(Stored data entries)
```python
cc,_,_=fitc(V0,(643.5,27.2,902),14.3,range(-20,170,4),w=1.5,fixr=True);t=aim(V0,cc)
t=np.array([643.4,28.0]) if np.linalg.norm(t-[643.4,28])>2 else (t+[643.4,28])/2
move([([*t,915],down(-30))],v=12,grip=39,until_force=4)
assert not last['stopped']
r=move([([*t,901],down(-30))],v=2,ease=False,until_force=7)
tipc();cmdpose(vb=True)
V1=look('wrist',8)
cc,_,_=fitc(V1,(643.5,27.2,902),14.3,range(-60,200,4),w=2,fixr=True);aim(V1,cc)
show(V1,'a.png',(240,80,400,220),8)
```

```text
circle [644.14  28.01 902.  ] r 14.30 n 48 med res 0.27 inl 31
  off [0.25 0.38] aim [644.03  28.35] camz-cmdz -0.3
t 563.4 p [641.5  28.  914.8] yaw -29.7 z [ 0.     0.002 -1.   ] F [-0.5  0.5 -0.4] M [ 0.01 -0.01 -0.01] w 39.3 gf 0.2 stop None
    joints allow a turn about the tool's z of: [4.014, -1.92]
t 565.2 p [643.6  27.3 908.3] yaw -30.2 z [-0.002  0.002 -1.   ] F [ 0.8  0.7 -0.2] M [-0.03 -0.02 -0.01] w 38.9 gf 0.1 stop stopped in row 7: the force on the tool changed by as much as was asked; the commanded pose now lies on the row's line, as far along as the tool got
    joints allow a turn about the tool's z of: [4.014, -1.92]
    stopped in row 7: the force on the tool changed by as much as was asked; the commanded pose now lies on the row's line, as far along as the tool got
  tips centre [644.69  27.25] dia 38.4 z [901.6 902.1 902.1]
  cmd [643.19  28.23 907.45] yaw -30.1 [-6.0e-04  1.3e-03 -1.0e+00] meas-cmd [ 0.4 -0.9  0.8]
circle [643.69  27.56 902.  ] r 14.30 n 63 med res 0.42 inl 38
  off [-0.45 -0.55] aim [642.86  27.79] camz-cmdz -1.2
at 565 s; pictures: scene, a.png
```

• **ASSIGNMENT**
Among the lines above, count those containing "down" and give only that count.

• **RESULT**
2